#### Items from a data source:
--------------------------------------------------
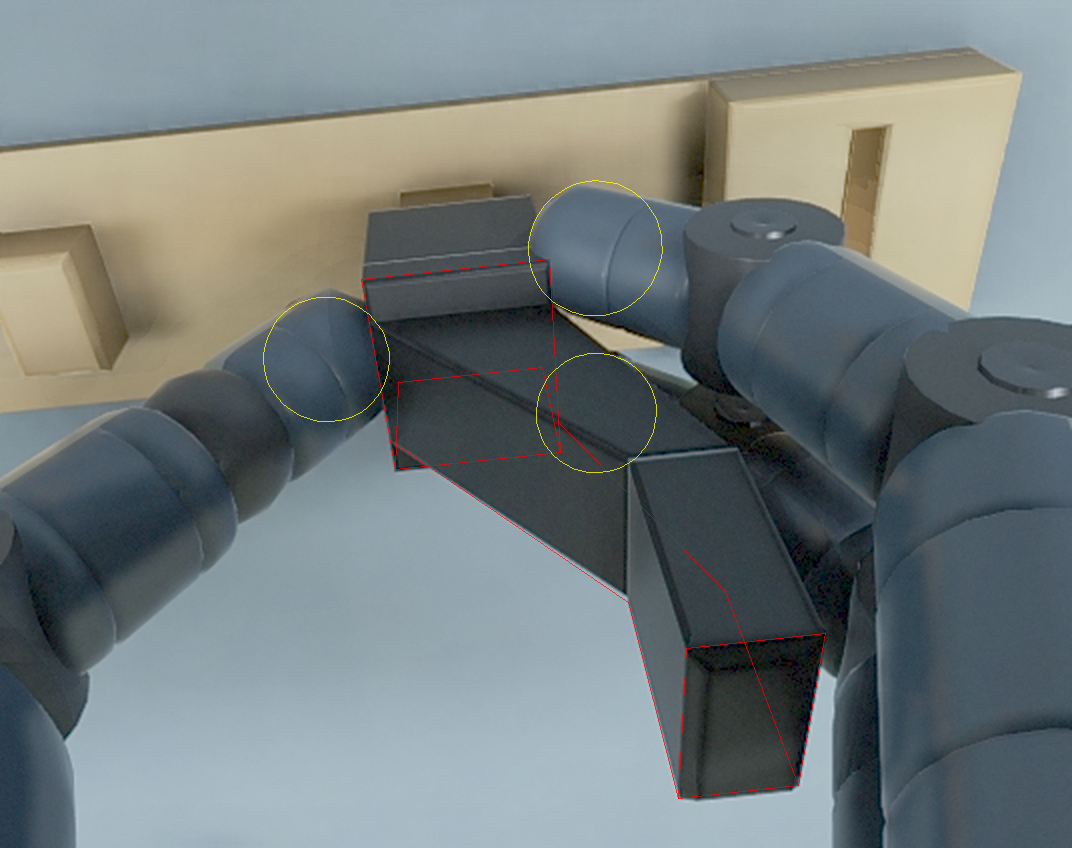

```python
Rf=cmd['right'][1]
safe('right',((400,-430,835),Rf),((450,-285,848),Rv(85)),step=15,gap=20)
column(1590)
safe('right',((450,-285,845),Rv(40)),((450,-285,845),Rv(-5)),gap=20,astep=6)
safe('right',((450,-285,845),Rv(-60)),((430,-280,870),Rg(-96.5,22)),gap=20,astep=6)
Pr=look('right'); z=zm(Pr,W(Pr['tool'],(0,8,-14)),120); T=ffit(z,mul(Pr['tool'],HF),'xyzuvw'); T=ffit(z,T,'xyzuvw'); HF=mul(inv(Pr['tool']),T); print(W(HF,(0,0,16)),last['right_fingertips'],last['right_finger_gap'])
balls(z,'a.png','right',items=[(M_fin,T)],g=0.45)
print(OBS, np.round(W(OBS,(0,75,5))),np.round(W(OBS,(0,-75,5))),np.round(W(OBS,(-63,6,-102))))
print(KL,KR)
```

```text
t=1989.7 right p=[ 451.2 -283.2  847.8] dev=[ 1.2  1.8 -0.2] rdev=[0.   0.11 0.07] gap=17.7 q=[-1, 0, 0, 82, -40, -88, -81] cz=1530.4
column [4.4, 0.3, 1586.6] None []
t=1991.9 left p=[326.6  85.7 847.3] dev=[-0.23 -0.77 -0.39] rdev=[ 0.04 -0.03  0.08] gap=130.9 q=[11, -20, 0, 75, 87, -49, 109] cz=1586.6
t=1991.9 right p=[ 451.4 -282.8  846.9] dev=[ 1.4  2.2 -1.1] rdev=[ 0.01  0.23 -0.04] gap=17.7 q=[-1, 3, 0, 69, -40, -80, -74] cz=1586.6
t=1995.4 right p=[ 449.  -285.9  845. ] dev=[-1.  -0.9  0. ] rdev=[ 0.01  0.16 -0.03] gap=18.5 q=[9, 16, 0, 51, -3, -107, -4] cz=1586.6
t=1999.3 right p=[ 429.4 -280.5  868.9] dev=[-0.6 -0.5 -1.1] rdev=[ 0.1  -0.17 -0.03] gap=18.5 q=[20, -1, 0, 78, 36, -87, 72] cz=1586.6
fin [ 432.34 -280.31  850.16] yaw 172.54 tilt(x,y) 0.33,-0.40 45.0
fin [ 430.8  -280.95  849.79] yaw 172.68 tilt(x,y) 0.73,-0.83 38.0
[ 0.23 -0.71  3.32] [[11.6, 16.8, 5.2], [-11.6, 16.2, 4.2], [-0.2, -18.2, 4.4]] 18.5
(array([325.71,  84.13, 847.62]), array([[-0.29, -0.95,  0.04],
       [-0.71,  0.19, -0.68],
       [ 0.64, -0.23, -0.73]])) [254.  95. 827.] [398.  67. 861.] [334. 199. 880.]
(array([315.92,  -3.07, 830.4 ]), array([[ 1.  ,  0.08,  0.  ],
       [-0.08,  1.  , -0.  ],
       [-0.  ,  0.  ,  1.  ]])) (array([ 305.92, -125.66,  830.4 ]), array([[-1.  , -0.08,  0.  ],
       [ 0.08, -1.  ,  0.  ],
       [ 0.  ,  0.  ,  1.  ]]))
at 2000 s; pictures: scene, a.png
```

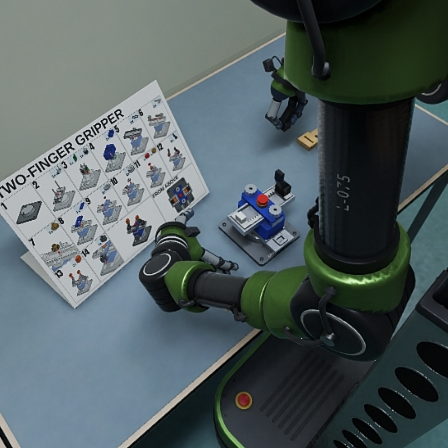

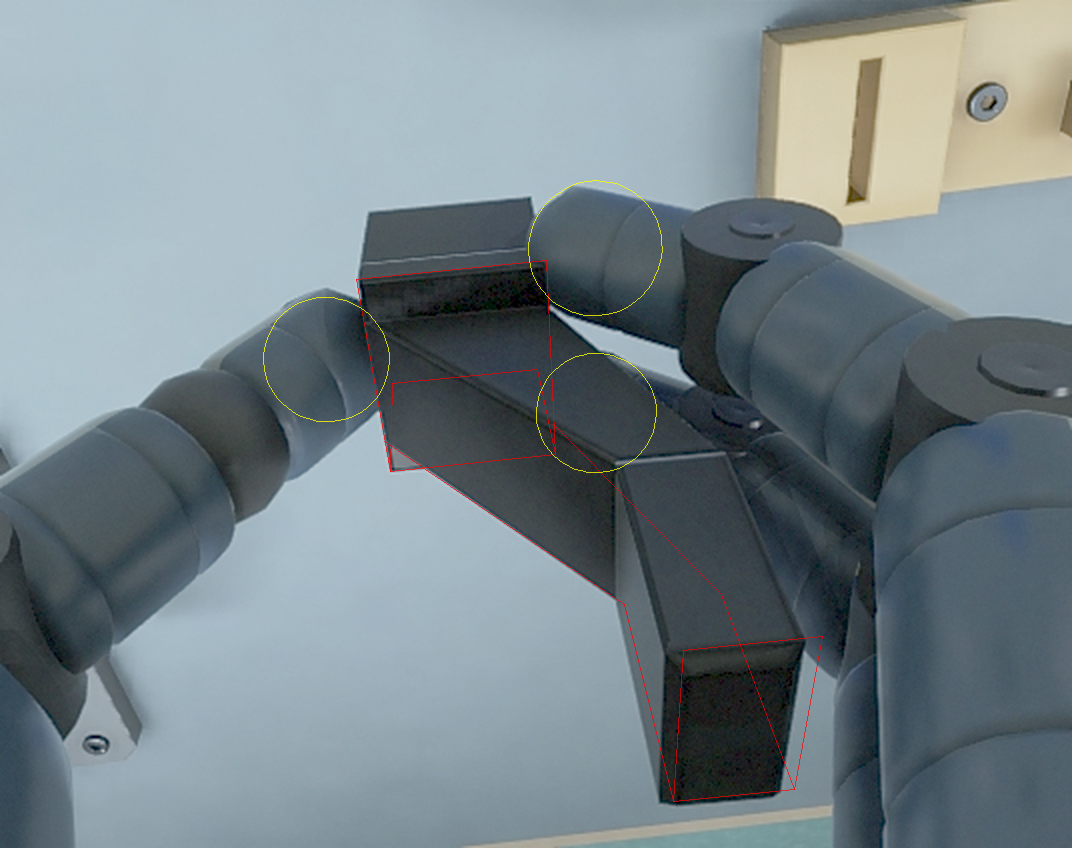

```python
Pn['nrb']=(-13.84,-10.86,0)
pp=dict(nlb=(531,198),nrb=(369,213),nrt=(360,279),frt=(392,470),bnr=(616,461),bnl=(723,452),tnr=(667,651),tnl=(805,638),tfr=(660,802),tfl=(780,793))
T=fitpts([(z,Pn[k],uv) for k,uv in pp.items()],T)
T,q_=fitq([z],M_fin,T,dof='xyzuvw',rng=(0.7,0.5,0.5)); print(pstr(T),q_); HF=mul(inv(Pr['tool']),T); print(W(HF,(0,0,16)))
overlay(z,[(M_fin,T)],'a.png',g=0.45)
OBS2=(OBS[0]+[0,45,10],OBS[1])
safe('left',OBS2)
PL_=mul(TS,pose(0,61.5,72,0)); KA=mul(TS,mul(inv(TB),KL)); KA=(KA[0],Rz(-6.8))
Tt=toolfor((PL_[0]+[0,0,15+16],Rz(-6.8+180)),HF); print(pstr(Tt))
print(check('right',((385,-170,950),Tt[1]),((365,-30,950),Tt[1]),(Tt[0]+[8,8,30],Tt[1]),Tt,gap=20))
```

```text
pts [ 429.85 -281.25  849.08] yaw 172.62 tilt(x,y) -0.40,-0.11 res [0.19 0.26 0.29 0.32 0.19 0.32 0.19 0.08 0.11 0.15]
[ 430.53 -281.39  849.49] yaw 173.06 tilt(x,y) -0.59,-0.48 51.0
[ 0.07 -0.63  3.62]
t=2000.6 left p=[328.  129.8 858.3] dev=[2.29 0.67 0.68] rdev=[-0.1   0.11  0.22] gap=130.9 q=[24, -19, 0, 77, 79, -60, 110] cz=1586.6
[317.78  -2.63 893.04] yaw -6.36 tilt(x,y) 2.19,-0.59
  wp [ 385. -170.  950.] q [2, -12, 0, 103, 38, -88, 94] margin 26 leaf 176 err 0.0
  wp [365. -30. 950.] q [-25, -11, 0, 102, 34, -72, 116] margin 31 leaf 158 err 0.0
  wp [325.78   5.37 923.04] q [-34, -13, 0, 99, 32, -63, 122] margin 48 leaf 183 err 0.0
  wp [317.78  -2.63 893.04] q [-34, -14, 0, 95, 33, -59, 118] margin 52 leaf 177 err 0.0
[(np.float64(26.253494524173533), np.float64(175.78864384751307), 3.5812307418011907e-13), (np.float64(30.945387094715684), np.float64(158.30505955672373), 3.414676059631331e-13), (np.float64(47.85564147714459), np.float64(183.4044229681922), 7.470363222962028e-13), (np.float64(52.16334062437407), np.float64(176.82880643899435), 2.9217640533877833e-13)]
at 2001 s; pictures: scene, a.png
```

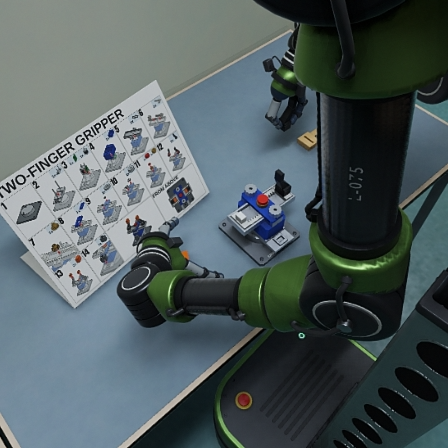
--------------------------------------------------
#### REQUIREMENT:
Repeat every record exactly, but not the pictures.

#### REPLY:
```python
Rf=cmd['right'][1]
safe('right',((400,-430,835),Rf),((450,-285,848),Rv(85)),step=15,gap=20)
column(1590)
safe('right',((450,-285,845),Rv(40)),((450,-285,845),Rv(-5)),gap=20,astep=6)
safe('right',((450,-285,845),Rv(-60)),((430,-280,870),Rg(-96.5,22)),gap=20,astep=6)
Pr=look('right'); z=zm(Pr,W(Pr['tool'],(0,8,-14)),120); T=ffit(z,mul(Pr['tool'],HF),'xyzuvw'); T=ffit(z,T,'xyzuvw'); HF=mul(inv(Pr['tool']),T); print(W(HF,(0,0,16)),last['right_fingertips'],last['right_finger_gap'])
balls(z,'a.png','right',items=[(M_fin,T)],g=0.45)
print(OBS, np.round(W(OBS,(0,75,5))),np.round(W(OBS,(0,-75,5))),np.round(W(OBS,(-63,6,-102))))
print(KL,KR)
```

```text
t=1989.7 right p=[ 451.2 -283.2  847.8] dev=[ 1.2  1.8 -0.2] rdev=[0.   0.11 0.07] gap=17.7 q=[-1, 0, 0, 82, -40, -88, -81] cz=1530.4
column [4.4, 0.3, 1586.6] None []
t=1991.9 left p=[326.6  85.7 847.3] dev=[-0.23 -0.77 -0.39] rdev=[ 0.04 -0.03  0.08] gap=130.9 q=[11, -20, 0, 75, 87, -49, 109] cz=1586.6
t=1991.9 right p=[ 451.4 -282.8  846.9] dev=[ 1.4  2.2 -1.1] rdev=[ 0.01  0.23 -0.04] gap=17.7 q=[-1, 3, 0, 69, -40, -80, -74] cz=1586.6
t=1995.4 right p=[ 449.  -285.9  845. ] dev=[-1.  -0.9  0. ] rdev=[ 0.01  0.16 -0.03] gap=18.5 q=[9, 16, 0, 51, -3, -107, -4] cz=1586.6
t=1999.3 right p=[ 429.4 -280.5  868.9] dev=[-0.6 -0.5 -1.1] rdev=[ 0.1  -0.17 -0.03] gap=18.5 q=[20, -1, 0, 78, 36, -87, 72] cz=1586.6
fin [ 432.34 -280.31  850.16] yaw 172.54 tilt(x,y) 0.33,-0.40 45.0
fin [ 430.8  -280.95  849.79] yaw 172.68 tilt(x,y) 0.73,-0.83 38.0
[ 0.23 -0.71  3.32] [[11.6, 16.8, 5.2], [-11.6, 16.2, 4.2], [-0.2, -18.2, 4.4]] 18.5
(array([325.71,  84.13, 847.62]), array([[-0.29, -0.95,  0.04],
       [-0.71,  0.19, -0.68],
       [ 0.64, -0.23, -0.73]])) [254.  95. 827.] [398.  67. 861.] [334. 199. 880.]
(array([315.92,  -3.07, 830.4 ]), array([[ 1.  ,  0.08,  0.  ],
       [-0.08,  1.  , -0.  ],
       [-0.  ,  0.  ,  1.  ]])) (array([ 305.92, -125.66,  830.4 ]), array([[-1.  , -0.08,  0.  ],
       [ 0.08, -1.  ,  0.  ],
       [ 0.  ,  0.  ,  1.  ]]))
at 2000 s; pictures: scene, a.png
```



```python
Pn['nrb']=(-13.84,-10.86,0)
pp=dict(nlb=(531,198),nrb=(369,213),nrt=(360,279),frt=(392,470),bnr=(616,461),bnl=(723,452),tnr=(667,651),tnl=(805,638),tfr=(660,802),tfl=(780,793))
T=fitpts([(z,Pn[k],uv) for k,uv in pp.items()],T)
T,q_=fitq([z],M_fin,T,dof='xyzuvw',rng=(0.7,0.5,0.5)); print(pstr(T),q_); HF=mul(inv(Pr['tool']),T); print(W(HF,(0,0,16)))
overlay(z,[(M_fin,T)],'a.png',g=0.45)
OBS2=(OBS[0]+[0,45,10],OBS[1])
safe('left',OBS2)
PL_=mul(TS,pose(0,61.5,72,0)); KA=mul(TS,mul(inv(TB),KL)); KA=(KA[0],Rz(-6.8))
Tt=toolfor((PL_[0]+[0,0,15+16],Rz(-6.8+180)),HF); print(pstr(Tt))
print(check('right',((385,-170,950),Tt[1]),((365,-30,950),Tt[1]),(Tt[0]+[8,8,30],Tt[1]),Tt,gap=20))
```

```text
pts [ 429.85 -281.25  849.08] yaw 172.62 tilt(x,y) -0.40,-0.11 res [0.19 0.26 0.29 0.32 0.19 0.32 0.19 0.08 0.11 0.15]
[ 430.53 -281.39  849.49] yaw 173.06 tilt(x,y) -0.59,-0.48 51.0
[ 0.07 -0.63  3.62]
t=2000.6 left p=[328.  129.8 858.3] dev=[2.29 0.67 0.68] rdev=[-0.1   0.11  0.22] gap=130.9 q=[24, -19, 0, 77, 79, -60, 110] cz=1586.6
[317.78  -2.63 893.04] yaw -6.36 tilt(x,y) 2.19,-0.59
  wp [ 385. -170.  950.] q [2, -12, 0, 103, 38, -88, 94] margin 26 leaf 176 err 0.0
  wp [365. -30. 950.] q [-25, -11, 0, 102, 34, -72, 116] margin 31 leaf 158 err 0.0
  wp [325.78   5.37 923.04] q [-34, -13, 0, 99, 32, -63, 122] margin 48 leaf 183 err 0.0
  wp [317.78  -2.63 893.04] q [-34, -14, 0, 95, 33, -59, 118] margin 52 leaf 177 err 0.0
[(np.float64(26.253494524173533), np.float64(175.78864384751307), 3.5812307418011907e-13), (np.float64(30.945387094715684), np.float64(158.30505955672373), 3.414676059631331e-13), (np.float64(47.85564147714459), np.float64(183.4044229681922), 7.470363222962028e-13), (np.float64(52.16334062437407), np.float64(176.82880643899435), 2.9217640533877833e-13)]
at 2001 s; pictures: scene, a.png
```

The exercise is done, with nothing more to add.